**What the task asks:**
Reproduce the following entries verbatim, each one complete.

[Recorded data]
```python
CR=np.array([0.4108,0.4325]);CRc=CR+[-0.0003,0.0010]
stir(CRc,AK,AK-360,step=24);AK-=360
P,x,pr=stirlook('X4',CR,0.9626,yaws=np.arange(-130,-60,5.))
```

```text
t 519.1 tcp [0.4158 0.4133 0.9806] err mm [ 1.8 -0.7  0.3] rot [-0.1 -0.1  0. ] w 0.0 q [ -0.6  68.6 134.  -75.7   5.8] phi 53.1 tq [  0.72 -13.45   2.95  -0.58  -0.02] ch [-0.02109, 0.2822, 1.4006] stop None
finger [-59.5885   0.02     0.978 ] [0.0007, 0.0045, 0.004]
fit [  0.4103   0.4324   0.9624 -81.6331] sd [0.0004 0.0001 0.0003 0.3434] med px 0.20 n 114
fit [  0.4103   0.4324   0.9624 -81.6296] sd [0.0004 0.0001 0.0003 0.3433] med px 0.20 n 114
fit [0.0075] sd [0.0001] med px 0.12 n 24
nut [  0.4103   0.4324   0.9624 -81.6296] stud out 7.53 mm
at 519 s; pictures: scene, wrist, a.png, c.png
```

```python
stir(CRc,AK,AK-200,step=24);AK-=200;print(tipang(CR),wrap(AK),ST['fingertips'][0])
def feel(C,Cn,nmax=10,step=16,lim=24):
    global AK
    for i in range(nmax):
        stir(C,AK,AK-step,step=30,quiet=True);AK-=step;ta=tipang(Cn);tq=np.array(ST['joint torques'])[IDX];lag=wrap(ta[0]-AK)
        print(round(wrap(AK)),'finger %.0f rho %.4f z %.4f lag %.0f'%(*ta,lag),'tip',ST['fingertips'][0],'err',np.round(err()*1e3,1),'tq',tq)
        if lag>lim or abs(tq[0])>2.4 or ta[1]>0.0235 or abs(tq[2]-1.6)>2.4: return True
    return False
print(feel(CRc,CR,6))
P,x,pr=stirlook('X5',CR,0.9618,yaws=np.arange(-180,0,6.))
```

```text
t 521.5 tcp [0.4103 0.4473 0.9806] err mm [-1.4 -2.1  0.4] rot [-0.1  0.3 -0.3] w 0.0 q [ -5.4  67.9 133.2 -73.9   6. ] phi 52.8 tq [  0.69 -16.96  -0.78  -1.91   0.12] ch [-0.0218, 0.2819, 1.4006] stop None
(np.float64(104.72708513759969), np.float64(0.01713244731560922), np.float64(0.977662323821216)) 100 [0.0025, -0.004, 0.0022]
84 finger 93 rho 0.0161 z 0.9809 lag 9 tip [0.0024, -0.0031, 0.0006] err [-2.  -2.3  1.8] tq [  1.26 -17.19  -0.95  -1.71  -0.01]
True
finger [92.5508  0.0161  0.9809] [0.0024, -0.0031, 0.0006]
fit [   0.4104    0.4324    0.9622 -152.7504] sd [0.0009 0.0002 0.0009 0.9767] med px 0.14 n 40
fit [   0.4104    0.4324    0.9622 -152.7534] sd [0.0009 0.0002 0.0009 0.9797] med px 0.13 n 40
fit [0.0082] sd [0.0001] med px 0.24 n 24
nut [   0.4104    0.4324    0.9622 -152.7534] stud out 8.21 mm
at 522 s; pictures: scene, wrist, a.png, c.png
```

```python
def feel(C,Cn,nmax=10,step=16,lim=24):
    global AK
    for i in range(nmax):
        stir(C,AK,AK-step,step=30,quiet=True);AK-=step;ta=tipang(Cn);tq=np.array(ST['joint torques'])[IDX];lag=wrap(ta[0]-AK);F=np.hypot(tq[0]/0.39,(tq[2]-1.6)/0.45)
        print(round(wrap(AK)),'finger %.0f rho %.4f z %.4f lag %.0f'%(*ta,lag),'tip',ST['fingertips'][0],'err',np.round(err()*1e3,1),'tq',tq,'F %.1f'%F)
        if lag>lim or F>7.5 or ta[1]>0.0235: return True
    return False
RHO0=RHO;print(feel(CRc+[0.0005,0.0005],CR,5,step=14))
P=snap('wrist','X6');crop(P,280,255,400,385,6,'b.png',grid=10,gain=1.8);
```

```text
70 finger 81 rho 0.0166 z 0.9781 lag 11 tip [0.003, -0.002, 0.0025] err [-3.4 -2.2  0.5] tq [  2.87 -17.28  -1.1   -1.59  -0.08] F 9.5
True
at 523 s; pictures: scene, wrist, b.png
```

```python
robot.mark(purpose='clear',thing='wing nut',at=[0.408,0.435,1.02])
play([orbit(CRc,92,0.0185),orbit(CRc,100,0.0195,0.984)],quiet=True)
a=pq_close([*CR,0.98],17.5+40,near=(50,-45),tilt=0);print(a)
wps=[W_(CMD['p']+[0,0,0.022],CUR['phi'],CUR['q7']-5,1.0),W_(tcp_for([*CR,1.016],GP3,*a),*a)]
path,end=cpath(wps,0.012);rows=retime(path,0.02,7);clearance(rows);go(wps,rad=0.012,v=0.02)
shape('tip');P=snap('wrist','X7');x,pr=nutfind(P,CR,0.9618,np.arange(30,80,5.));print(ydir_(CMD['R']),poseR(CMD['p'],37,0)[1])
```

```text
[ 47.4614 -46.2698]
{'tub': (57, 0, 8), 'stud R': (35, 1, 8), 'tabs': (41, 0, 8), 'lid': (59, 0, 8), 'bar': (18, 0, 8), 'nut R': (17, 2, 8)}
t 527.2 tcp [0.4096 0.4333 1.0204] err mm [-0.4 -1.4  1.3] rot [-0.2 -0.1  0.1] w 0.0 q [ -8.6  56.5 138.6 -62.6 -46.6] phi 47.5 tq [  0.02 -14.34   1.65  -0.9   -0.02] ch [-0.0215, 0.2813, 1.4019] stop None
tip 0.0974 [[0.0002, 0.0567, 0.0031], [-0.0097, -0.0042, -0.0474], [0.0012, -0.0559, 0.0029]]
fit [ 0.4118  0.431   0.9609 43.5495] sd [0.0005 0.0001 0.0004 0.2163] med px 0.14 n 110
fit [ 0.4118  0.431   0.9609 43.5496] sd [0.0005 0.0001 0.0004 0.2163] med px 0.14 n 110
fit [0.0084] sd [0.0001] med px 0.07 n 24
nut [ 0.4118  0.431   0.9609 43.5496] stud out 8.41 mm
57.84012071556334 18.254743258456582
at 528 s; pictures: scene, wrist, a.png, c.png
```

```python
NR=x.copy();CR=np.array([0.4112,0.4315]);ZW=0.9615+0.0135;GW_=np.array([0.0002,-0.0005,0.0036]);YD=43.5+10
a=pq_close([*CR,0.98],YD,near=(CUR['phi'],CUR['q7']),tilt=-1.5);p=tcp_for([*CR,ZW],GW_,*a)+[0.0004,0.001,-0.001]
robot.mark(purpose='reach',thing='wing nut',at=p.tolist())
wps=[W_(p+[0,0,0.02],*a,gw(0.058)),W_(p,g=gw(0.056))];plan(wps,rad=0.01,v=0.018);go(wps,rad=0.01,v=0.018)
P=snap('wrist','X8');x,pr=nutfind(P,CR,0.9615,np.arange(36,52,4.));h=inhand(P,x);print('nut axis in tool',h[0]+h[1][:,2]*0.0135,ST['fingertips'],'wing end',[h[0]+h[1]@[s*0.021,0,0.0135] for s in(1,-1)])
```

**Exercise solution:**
```python
CR=np.array([0.4108,0.4325]);CRc=CR+[-0.0003,0.0010]
stir(CRc,AK,AK-360,step=24);AK-=360
P,x,pr=stirlook('X4',CR,0.9626,yaws=np.arange(-130,-60,5.))
```

```text
t 519.1 tcp [0.4158 0.4133 0.9806] err mm [ 1.8 -0.7  0.3] rot [-0.1 -0.1  0. ] w 0.0 q [ -0.6  68.6 134.  -75.7   5.8] phi 53.1 tq [  0.72 -13.45   2.95  -0.58  -0.02] ch [-0.02109, 0.2822, 1.4006] stop None
finger [-59.5885   0.02     0.978 ] [0.0007, 0.0045, 0.004]
fit [  0.4103   0.4324   0.9624 -81.6331] sd [0.0004 0.0001 0.0003 0.3434] med px 0.20 n 114
fit [  0.4103   0.4324   0.9624 -81.6296] sd [0.0004 0.0001 0.0003 0.3433] med px 0.20 n 114
fit [0.0075] sd [0.0001] med px 0.12 n 24
nut [  0.4103   0.4324   0.9624 -81.6296] stud out 7.53 mm
at 519 s; pictures: scene, wrist, a.png, c.png
```

```python
stir(CRc,AK,AK-200,step=24);AK-=200;print(tipang(CR),wrap(AK),ST['fingertips'][0])
def feel(C,Cn,nmax=10,step=16,lim=24):
    global AK
    for i in range(nmax):
        stir(C,AK,AK-step,step=30,quiet=True);AK-=step;ta=tipang(Cn);tq=np.array(ST['joint torques'])[IDX];lag=wrap(ta[0]-AK)
        print(round(wrap(AK)),'finger %.0f rho %.4f z %.4f lag %.0f'%(*ta,lag),'tip',ST['fingertips'][0],'err',np.round(err()*1e3,1),'tq',tq)
        if lag>lim or abs(tq[0])>2.4 or ta[1]>0.0235 or abs(tq[2]-1.6)>2.4: return True
    return False
print(feel(CRc,CR,6))
P,x,pr=stirlook('X5',CR,0.9618,yaws=np.arange(-180,0,6.))
```

```text
t 521.5 tcp [0.4103 0.4473 0.9806] err mm [-1.4 -2.1  0.4] rot [-0.1  0.3 -0.3] w 0.0 q [ -5.4  67.9 133.2 -73.9   6. ] phi 52.8 tq [  0.69 -16.96  -0.78  -1.91   0.12] ch [-0.0218, 0.2819, 1.4006] stop None
(np.float64(104.72708513759969), np.float64(0.01713244731560922), np.float64(0.977662323821216)) 100 [0.0025, -0.004, 0.0022]
84 finger 93 rho 0.0161 z 0.9809 lag 9 tip [0.0024, -0.0031, 0.0006] err [-2.  -2.3  1.8] tq [  1.26 -17.19  -0.95  -1.71  -0.01]
True
finger [92.5508  0.0161  0.9809] [0.0024, -0.0031, 0.0006]
fit [   0.4104    0.4324    0.9622 -152.7504] sd [0.0009 0.0002 0.0009 0.9767] med px 0.14 n 40
fit [   0.4104    0.4324    0.9622 -152.7534] sd [0.0009 0.0002 0.0009 0.9797] med px 0.13 n 40
fit [0.0082] sd [0.0001] med px 0.24 n 24
nut [   0.4104    0.4324    0.9622 -152.7534] stud out 8.21 mm
at 522 s; pictures: scene, wrist, a.png, c.png
```

```python
def feel(C,Cn,nmax=10,step=16,lim=24):
    global AK
    for i in range(nmax):
        stir(C,AK,AK-step,step=30,quiet=True);AK-=step;ta=tipang(Cn);tq=np.array(ST['joint torques'])[IDX];lag=wrap(ta[0]-AK);F=np.hypot(tq[0]/0.39,(tq[2]-1.6)/0.45)
        print(round(wrap(AK)),'finger %.0f rho %.4f z %.4f lag %.0f'%(*ta,lag),'tip',ST['fingertips'][0],'err',np.round(err()*1e3,1),'tq',tq,'F %.1f'%F)
        if lag>lim or F>7.5 or ta[1]>0.0235: return True
    return False
RHO0=RHO;print(feel(CRc+[0.0005,0.0005],CR,5,step=14))
P=snap('wrist','X6');crop(P,280,255,400,385,6,'b.png',grid=10,gain=1.8);
```

```text
70 finger 81 rho 0.0166 z 0.9781 lag 11 tip [0.003, -0.002, 0.0025] err [-3.4 -2.2  0.5] tq [  2.87 -17.28  -1.1   -1.59  -0.08] F 9.5
True
at 523 s; pictures: scene, wrist, b.png
```

```python
robot.mark(purpose='clear',thing='wing nut',at=[0.408,0.435,1.02])
play([orbit(CRc,92,0.0185),orbit(CRc,100,0.0195,0.984)],quiet=True)
a=pq_close([*CR,0.98],17.5+40,near=(50,-45),tilt=0);print(a)
wps=[W_(CMD['p']+[0,0,0.022],CUR['phi'],CUR['q7']-5,1.0),W_(tcp_for([*CR,1.016],GP3,*a),*a)]
path,end=cpath(wps,0.012);rows=retime(path,0.02,7);clearance(rows);go(wps,rad=0.012,v=0.02)
shape('tip');P=snap('wrist','X7');x,pr=nutfind(P,CR,0.9618,np.arange(30,80,5.));print(ydir_(CMD['R']),poseR(CMD['p'],37,0)[1])
```

```text
[ 47.4614 -46.2698]
{'tub': (57, 0, 8), 'stud R': (35, 1, 8), 'tabs': (41, 0, 8), 'lid': (59, 0, 8), 'bar': (18, 0, 8), 'nut R': (17, 2, 8)}
t 527.2 tcp [0.4096 0.4333 1.0204] err mm [-0.4 -1.4  1.3] rot [-0.2 -0.1  0.1] w 0.0 q [ -8.6  56.5 138.6 -62.6 -46.6] phi 47.5 tq [  0.02 -14.34   1.65  -0.9   -0.02] ch [-0.0215, 0.2813, 1.4019] stop None
tip 0.0974 [[0.0002, 0.0567, 0.0031], [-0.0097, -0.0042, -0.0474], [0.0012, -0.0559, 0.0029]]
fit [ 0.4118  0.431   0.9609 43.5495] sd [0.0005 0.0001 0.0004 0.2163] med px 0.14 n 110
fit [ 0.4118  0.431   0.9609 43.5496] sd [0.0005 0.0001 0.0004 0.2163] med px 0.14 n 110
fit [0.0084] sd [0.0001] med px 0.07 n 24
nut [ 0.4118  0.431   0.9609 43.5496] stud out 8.41 mm
57.84012071556334 18.254743258456582
at 528 s; pictures: scene, wrist, a.png, c.png
```

```python
NR=x.copy();CR=np.array([0.4112,0.4315]);ZW=0.9615+0.0135;GW_=np.array([0.0002,-0.0005,0.0036]);YD=43.5+10
a=pq_close([*CR,0.98],YD,near=(CUR['phi'],CUR['q7']),tilt=-1.5);p=tcp_for([*CR,ZW],GW_,*a)+[0.0004,0.001,-0.001]
robot.mark(purpose='reach',thing='wing nut',at=p.tolist())
wps=[W_(p+[0,0,0.02],*a,gw(0.058)),W_(p,g=gw(0.056))];plan(wps,rad=0.01,v=0.018);go(wps,rad=0.01,v=0.018)
P=snap('wrist','X8');x,pr=nutfind(P,CR,0.9615,np.arange(36,52,4.));h=inhand(P,x);print('nut axis in tool',h[0]+h[1][:,2]*0.0135,ST['fingertips'],'wing end',[h[0]+h[1]@[s*0.021,0,0.0135] for s in(1,-1)])
```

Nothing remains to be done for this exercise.